Inflation or deflation ahead?
Will the U.S. economy experience inflation or deflation in the years ahead? That is the same key question economists were grappling with after the Lehman bankruptcy in 2009, when the U.S. last embarked on highly unorthodox monetary and fiscal policies at a time of high unemployment.
In the decade following the large 2009 Obama fiscal stimulus package and then-Federal Reserve Chairman Ben Bernanke’s bold experimentation with massive bond buying, inflation did not materialize. In fact, over the past 10 years, the Federal Reserve has continued to fret about not being able to get inflation to rise to its 2 percent target. This was the case because large gaps continued to characterize output and labor markets, despite the unprecedented amount of peace-time fiscal stimulus and Fed money printing.
In the period ahead, it is very likely that inflation will once again not materialize to any large degree, despite an even greater amount of monetary and fiscal policy experimentation than occurred in 2009. This time around, it will not occur because of the likely bursting of today’s “everything bubble” in the world’s asset and credit markets. That bursting will be caused by rising interest rates that will be brought on by today’s unprecedented budget policy easing.
Those making the case that we are headed for a period of high inflation point to the Fed’s money printing. They note that whereas it took Bernanke six years to increase the size of the Fed’s balance sheet by $ 3.5 trillion, it has taken current Fed Chairman Jerome Powell less than six months to do the same thing. They also note that the surge in the broad money supply in 2020 exceeded that in any of the last 150 years for which we have data.
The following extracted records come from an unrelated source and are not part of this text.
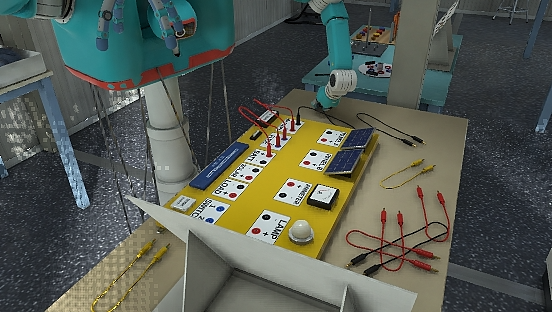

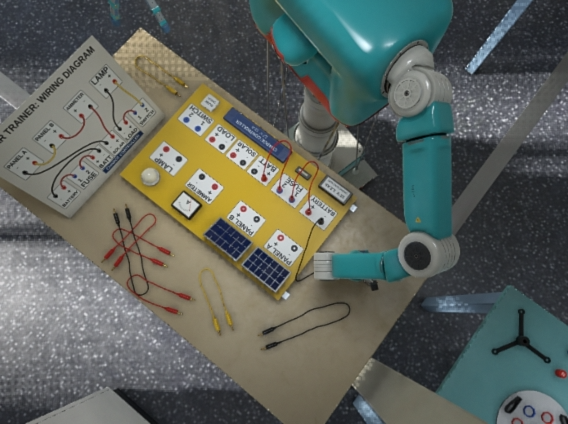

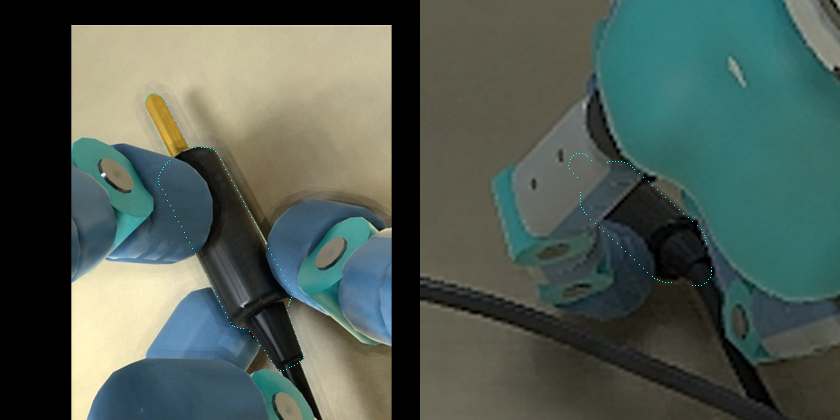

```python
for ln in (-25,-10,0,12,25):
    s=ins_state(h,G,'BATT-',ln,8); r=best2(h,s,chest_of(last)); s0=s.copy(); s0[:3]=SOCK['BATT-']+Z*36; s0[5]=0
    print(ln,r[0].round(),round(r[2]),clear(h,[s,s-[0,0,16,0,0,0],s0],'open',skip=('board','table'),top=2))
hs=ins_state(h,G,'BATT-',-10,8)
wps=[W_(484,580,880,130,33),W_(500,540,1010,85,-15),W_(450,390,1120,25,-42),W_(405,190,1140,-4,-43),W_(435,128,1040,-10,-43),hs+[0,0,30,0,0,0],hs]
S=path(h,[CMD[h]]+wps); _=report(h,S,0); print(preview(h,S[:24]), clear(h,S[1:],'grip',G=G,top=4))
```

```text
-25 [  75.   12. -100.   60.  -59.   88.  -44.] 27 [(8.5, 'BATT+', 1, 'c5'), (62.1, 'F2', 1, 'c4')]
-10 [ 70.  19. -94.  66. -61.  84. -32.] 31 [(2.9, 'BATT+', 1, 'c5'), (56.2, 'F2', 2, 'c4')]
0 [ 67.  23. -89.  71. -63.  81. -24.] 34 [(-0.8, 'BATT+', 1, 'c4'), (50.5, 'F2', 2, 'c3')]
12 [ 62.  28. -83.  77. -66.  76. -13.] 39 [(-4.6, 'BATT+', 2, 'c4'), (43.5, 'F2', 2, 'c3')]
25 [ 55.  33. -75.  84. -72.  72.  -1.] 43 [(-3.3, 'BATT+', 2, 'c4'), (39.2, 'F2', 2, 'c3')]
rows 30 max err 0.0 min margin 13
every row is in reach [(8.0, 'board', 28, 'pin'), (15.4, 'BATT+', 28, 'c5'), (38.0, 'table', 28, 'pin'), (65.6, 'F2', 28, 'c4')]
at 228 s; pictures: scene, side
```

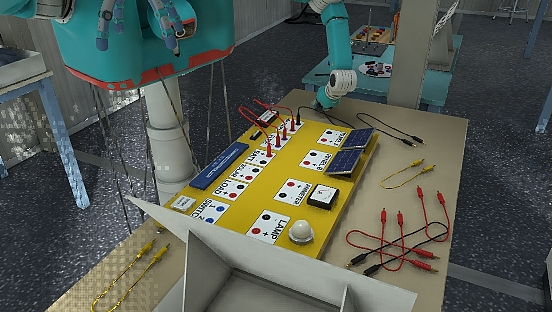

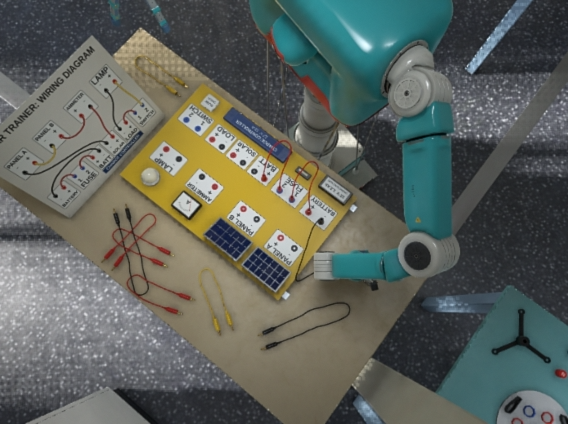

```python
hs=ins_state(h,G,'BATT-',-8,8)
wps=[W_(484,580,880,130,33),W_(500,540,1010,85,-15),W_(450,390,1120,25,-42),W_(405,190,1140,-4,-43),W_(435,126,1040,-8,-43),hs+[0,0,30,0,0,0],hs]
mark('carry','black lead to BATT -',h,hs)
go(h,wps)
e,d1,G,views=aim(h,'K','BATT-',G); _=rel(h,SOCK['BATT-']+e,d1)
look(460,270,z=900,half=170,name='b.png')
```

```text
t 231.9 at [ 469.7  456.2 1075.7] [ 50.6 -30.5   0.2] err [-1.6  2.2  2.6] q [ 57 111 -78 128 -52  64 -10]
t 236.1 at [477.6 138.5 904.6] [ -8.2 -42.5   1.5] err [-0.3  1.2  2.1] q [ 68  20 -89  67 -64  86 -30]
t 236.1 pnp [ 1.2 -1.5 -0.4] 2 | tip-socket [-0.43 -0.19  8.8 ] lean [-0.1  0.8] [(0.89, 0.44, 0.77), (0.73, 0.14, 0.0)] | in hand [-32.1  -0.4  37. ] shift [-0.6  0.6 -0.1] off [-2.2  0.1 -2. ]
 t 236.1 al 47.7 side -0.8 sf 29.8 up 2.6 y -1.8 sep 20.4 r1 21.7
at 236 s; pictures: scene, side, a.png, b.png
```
Another source of concern of those in the inflation camp is that never before has the U.S. economy had as large an amount of peace-time budget stimulus as it is receiving today. Not only is President Biden’s recent $1.9 trillion budget stimulus plan more than double the size of the 2009 Obama budget stimulus. It is coming on top of the more than the $2 trillion March 2020 COVID-19 CARES package and the $900 billion December 2020 budget relief package.
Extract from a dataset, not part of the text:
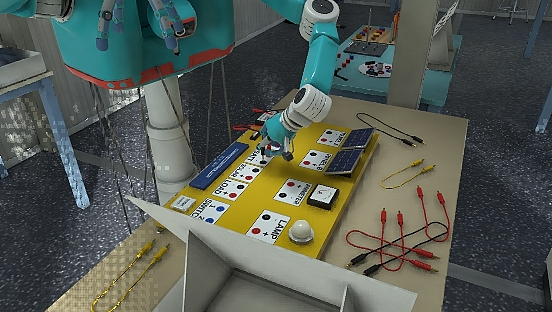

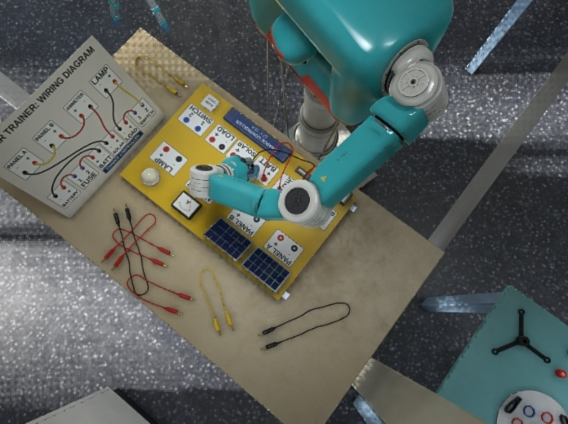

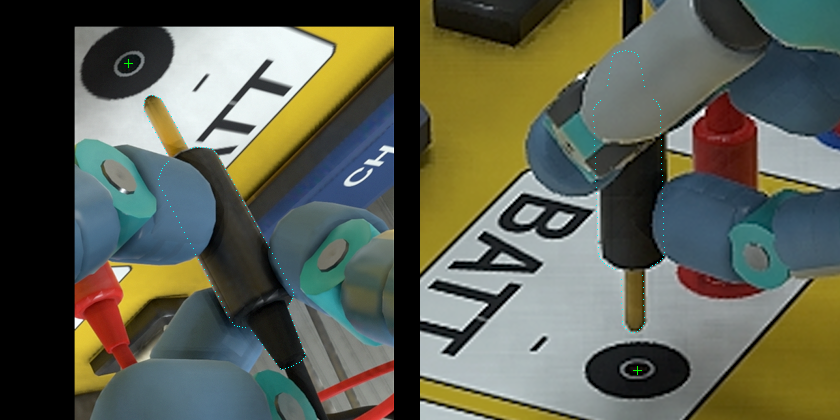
To be sure, one must expect that such a massive amount of monetary and fiscal policy stimulus will lay the groundwork for a very strong rebound in the economy in the second half of this year. By that time, most Americans will have been vaccinated. That in turn could lead to the rapid narrowing in labor and product market gaps that could give rise to inflationary pressure.
The inflation worriers overlook that these developments are occurring at a time when the U.S. and world economies are experiencing massive equity and credit market bubbles. One indication of those bubbles is that U.S. equity valuations today are at the same lofty heights that they were on the eve of the 1929 stock market crash. Another indication is that creditors, both at home and abroad, with very compromised economic fundamentals can now borrow at interest rates that are barely higher than those at which the U.S. government can borrow.
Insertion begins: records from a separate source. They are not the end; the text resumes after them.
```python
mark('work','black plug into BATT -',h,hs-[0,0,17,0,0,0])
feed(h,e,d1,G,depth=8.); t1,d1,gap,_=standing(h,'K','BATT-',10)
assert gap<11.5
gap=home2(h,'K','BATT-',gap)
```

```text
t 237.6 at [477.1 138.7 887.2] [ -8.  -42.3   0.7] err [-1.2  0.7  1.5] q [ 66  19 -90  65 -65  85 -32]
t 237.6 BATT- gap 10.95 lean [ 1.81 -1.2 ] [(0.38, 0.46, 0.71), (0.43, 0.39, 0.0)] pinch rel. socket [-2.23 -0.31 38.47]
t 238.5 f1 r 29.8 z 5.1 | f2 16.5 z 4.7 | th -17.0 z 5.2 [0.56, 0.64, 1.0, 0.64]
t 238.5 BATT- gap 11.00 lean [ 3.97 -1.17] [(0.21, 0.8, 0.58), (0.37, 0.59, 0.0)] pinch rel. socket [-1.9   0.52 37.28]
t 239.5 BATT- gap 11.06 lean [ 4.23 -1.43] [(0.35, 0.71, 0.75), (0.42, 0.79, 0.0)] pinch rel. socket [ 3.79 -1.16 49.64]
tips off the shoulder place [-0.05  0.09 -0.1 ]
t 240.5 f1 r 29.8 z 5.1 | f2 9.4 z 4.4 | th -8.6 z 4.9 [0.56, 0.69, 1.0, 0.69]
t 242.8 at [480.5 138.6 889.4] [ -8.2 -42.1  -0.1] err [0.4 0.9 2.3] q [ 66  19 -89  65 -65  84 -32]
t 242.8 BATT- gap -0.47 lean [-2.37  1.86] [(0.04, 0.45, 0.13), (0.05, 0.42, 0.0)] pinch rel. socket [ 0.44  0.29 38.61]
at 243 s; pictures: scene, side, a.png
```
The inflation worriers also overlook that any rise in inflation is bound to cause Treasury rates to rise. They will rise either because the Fed will raise its interest rates and start reversing its bond-buying program to prevent inflation from getting out of hand. Alternatively, if the Fed does not act, the bond vigilantes will drive U.S. Treasury bond rates higher in the expectation of higher inflation down the road.
Today’s pervasive equity and credit market bubbles have largely been caused by the historically low interest rates on government bonds occasioned by the ultra-easy monetary policies of the world’s major central banks. Those low rates have forced investors to stretch for yield and to take on an inordinate amount of risk. But if U.S. Treasury rates were to rise, those bubbles would likely burst as investors would be able to get a reasonable return on a risk-free asset and would no longer need to stretch for yield. Given how pervasive these bubbles are, their bursting could very well give rise to serious problems in U.S. and world financial markets that could stop any U.S. economic recovery in its tracks.
All of this suggests that Congress should think very carefully before approving Biden’s proposed $1.9 trillion spending package. It should do so not because such a large stimulus package could put us on the road to many years of higher inflation. Rather, it should so since such a package is bound to burst today’s global everything asset and credit market bubble, which could lead to yet another period of economic weakness.
Desmond Lachman is a resident fellow at the American Enterprise Institute. He was formerly a deputy director in the International Monetary Fund’s Policy Development and Review Department and the chief emerging market economic strategist at Salomon Smith Barney.